Upgrading Legacy MySQL: From MyISAM to Modern MySQL 8.4
Legacy MySQL databases built on MyISAM with implied foreign key relationships lack fundamental capabilities you'd expect in modern database systems. This guide shows you how to upgrade to MySQL 8.4 LTS with InnoDB, proper constraints, and modern features that didn't exist in the MySQL 4-5 era.
Executive Summary: Why Upgrade Legacy MySQL
Legacy MySQL databases running on MyISAM storage engine with implied foreign key relationships pose substantial risks to modern businesses. These systems lack data integrity guarantees, transaction support, and modern security features.
Key Migration Benefits
- Data Integrity: ACID compliance and proper foreign key constraints prevent data corruption
- Concurrent Access: Row-level locking instead of table-level locking
- Crash Recovery: Automatic crash recovery without manual table repairs
- Security: Transparent Data Encryption and role-based access control
- Modern SQL: Window functions, CTEs, JSON support not available in MySQL 4-5
Understanding the Legacy Database Problem
MyISAM Limitations
MyISAM was the default storage engine in MySQL 4 and 5.0, but has critical limitations:
- Table-Level Locking: Any write operation blocks the entire table
- No Transaction Support: No rollback capability for failed operations
- No Foreign Key Constraints: Referential integrity must be maintained by application code
- Corruption Risk: Tables frequently corrupt during crashes, requiring manual repair
- No Encryption: Data stored in plaintext on disk
Implied vs Explicit Foreign Keys
Legacy systems often use naming conventions to imply relationships rather than database constraints:
-- Legacy: Implied relationship through column naming
CREATE TABLE orders (
order_id INT PRIMARY KEY,
customer_id INT, -- No actual constraint
INDEX idx_customer (customer_id)
) ENGINE=MyISAM;
-- Modern: Explicit foreign key constraint
CREATE TABLE orders (
order_id INT PRIMARY KEY,
customer_id INT,
FOREIGN KEY (customer_id) REFERENCES customers(customer_id)

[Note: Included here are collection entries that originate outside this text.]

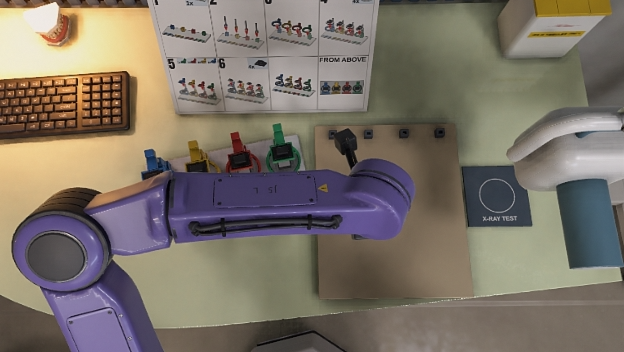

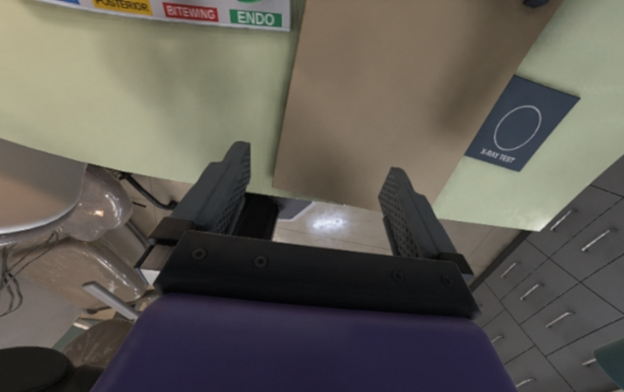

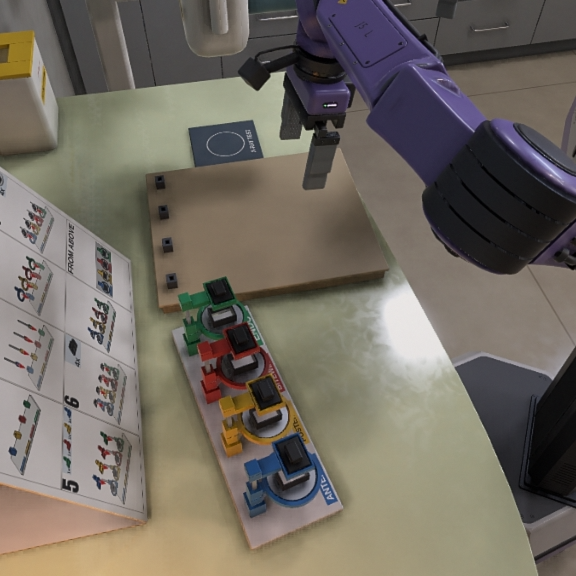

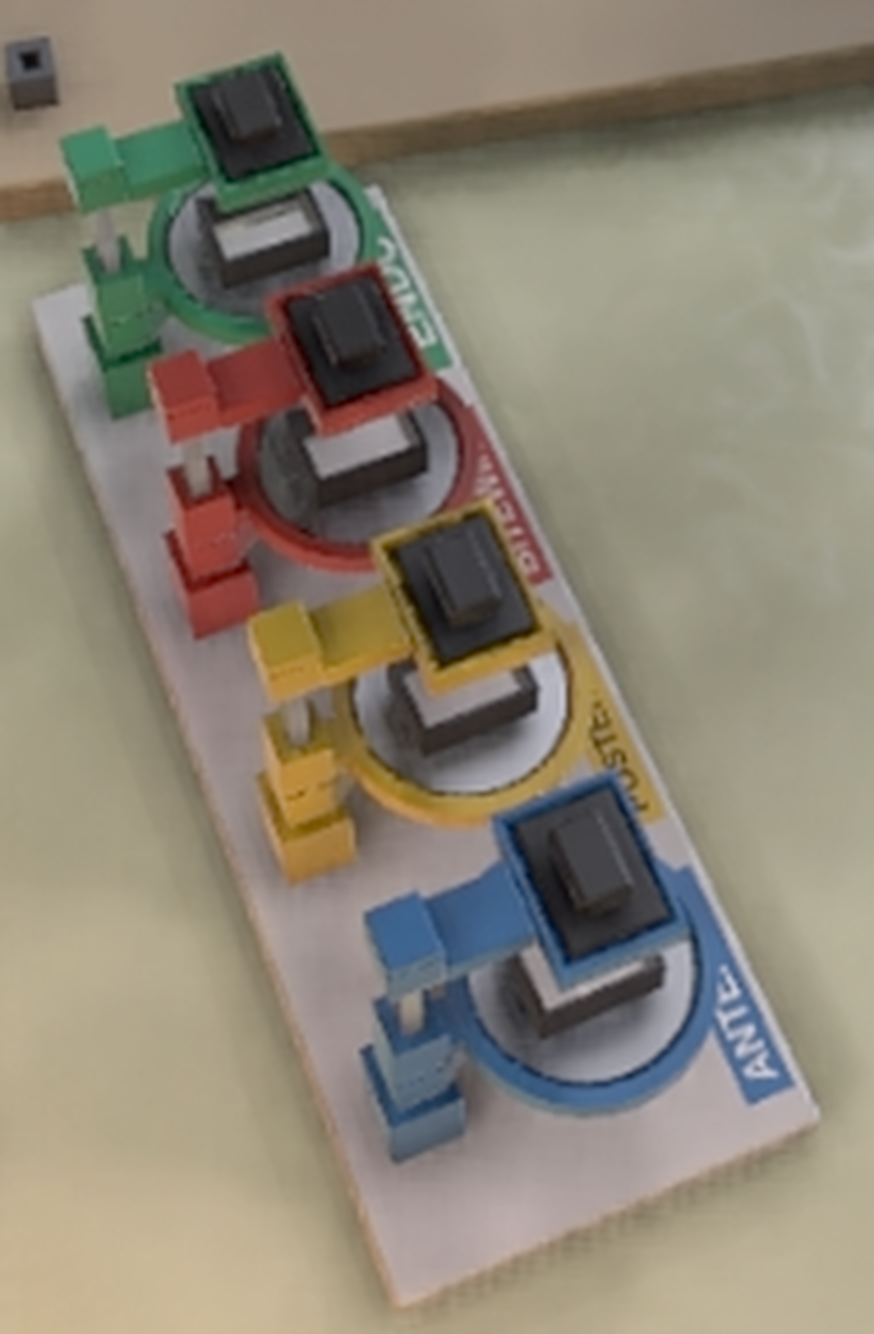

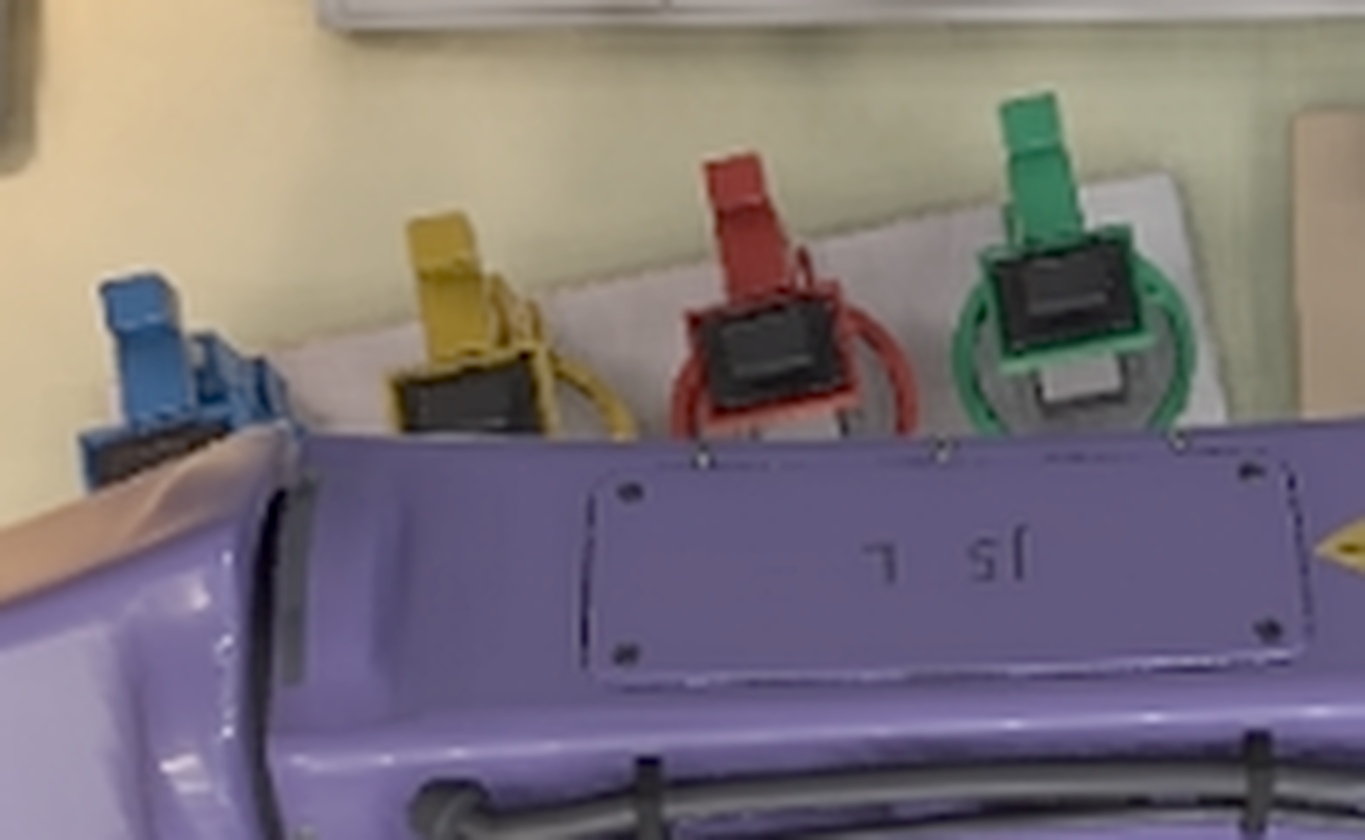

ON DELETE RESTRICT ON UPDATE CASCADE
) ENGINE=InnoDB;
Real-World Data Corruption Scenarios and MySQL 8 Solutions
When you understand how data corruption happens in legacy systems, you'll see why MySQL 8's modern features are so important. These scenarios show actual problems that happen in production systems and how modern MySQL prevents them.
Scenario 1: The Double-Charge Problem - Why Transactions Matter
The Problem: Partial Updates Without Transactions
In a MyISAM-based e-commerce system, a customer purchase needs multiple table updates. When the server crashes mid-operation, customers get charged but orders aren't created:
-- Legacy MyISAM: No transaction support
-- Step 1: Deduct from customer balance (SUCCEEDS)
UPDATE customer_accounts
SET balance = balance - 500.00
WHERE customer_id = 1234;
-- Step 2: Create order record (SERVER CRASHES HERE)

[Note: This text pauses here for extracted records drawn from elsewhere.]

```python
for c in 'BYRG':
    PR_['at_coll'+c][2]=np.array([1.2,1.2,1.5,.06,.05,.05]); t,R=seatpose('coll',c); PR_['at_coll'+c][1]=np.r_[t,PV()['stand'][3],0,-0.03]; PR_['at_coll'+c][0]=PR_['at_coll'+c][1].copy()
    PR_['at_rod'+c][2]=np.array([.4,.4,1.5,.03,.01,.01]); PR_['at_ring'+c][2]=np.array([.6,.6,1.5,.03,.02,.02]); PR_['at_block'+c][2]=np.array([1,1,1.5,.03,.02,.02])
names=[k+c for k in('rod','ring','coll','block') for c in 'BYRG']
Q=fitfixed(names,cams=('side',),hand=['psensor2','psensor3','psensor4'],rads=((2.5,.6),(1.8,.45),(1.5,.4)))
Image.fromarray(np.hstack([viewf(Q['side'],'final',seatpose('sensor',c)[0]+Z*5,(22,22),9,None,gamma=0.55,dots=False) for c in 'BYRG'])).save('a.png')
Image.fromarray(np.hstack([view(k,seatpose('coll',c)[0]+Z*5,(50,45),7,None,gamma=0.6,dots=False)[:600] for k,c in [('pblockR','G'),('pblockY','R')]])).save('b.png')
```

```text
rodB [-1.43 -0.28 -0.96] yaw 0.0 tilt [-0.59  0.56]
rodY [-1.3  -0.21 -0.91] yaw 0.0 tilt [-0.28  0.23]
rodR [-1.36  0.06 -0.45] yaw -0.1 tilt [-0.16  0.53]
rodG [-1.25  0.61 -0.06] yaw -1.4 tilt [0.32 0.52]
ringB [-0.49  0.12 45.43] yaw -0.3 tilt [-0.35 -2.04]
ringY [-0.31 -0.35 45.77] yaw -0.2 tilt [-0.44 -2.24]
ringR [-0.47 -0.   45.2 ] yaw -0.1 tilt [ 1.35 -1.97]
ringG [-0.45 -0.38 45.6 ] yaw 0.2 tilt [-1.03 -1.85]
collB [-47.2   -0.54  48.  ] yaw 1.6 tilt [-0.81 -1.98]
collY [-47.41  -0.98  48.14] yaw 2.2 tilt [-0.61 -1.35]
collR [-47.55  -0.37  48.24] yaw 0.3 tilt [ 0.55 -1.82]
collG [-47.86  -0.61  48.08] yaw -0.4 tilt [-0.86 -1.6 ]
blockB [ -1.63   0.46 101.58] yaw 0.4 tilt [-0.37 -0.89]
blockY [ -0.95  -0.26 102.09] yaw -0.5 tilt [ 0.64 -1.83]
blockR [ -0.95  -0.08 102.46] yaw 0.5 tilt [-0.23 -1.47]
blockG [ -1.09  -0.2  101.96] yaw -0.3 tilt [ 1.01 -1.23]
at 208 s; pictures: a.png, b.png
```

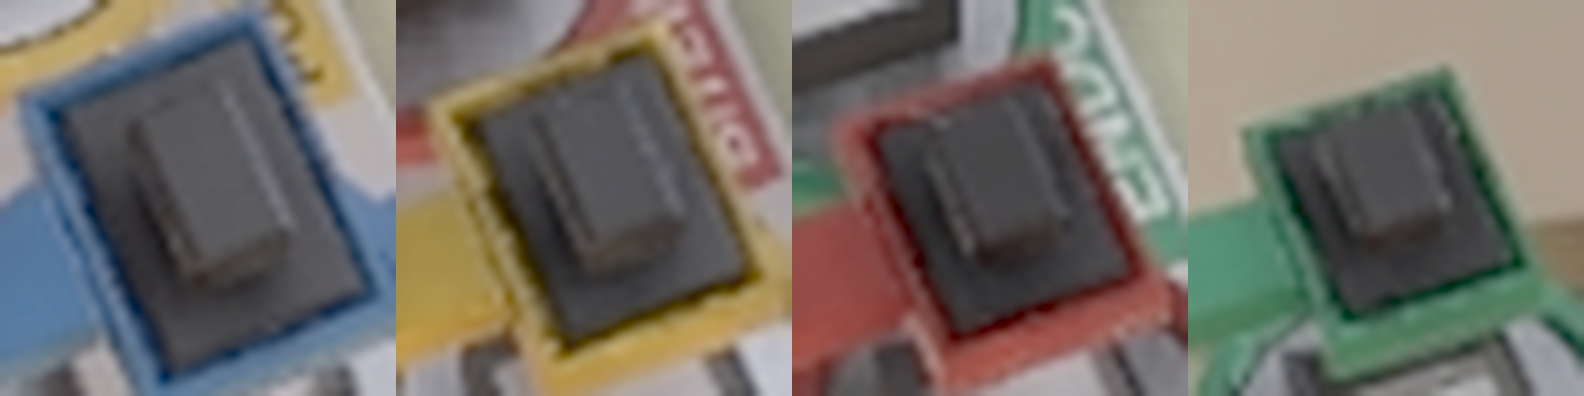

INSERT INTO orders (customer_id, amount, status)
VALUES (1234, 500.00, 'pending');
-- Step 3: Update inventory (NEVER EXECUTES)
UPDATE inventory
SET quantity = quantity - 1
WHERE product_id = 5678;
-- RESULT: Customer charged $500, no order created, inventory not updated
-- Customer service nightmare: "Where's my order? You took my money!"
The Solution: ACID Transactions in InnoDB
MySQL 8 with InnoDB ensures all operations succeed or all fail together:
-- Modern MySQL 8: Full transaction support
START TRANSACTION;
-- All operations are atomic
UPDATE customer_accounts
SET balance = balance - 500.00
WHERE customer_id = 1234;
INSERT INTO orders (customer_id, amount, status)

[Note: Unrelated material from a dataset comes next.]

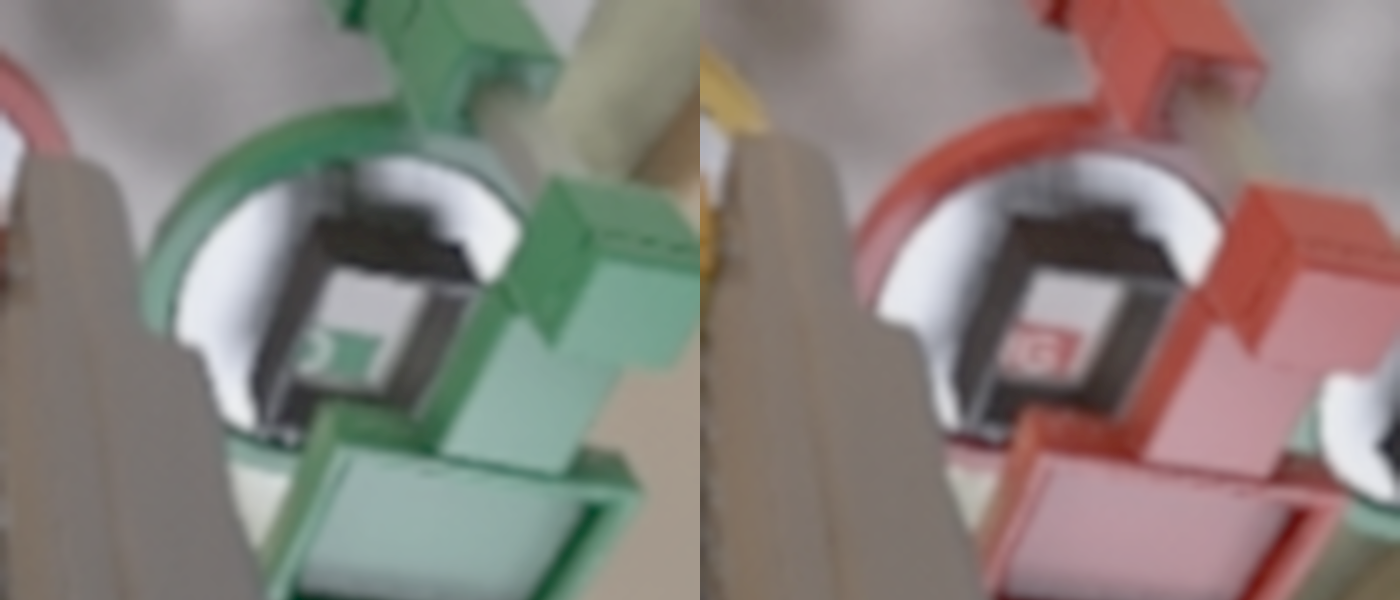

VALUES (1234, 500.00, 'pending');
UPDATE inventory
SET quantity = quantity - 1
WHERE product_id = 5678;
-- If ANY step fails, ALL are rolled back
COMMIT;
-- With automatic rollback on errors
DELIMITER $$
CREATE PROCEDURE safe_purchase(
IN p_customer_id INT,
IN p_product_id INT,
IN p_amount DECIMAL(10,2)
)
BEGIN
DECLARE EXIT HANDLER FOR SQLEXCEPTION
BEGIN
ROLLBACK;
SIGNAL SQLSTATE '45000'
SET MESSAGE_TEXT = 'Purchase failed - no charges made';
END;
START TRANSACTION;
-- All succeed or all fail
UPDATE customer_accounts
SET balance = balance - p_amount
WHERE customer_id = p_customer_id;
INSERT INTO orders (customer_id, amount, status)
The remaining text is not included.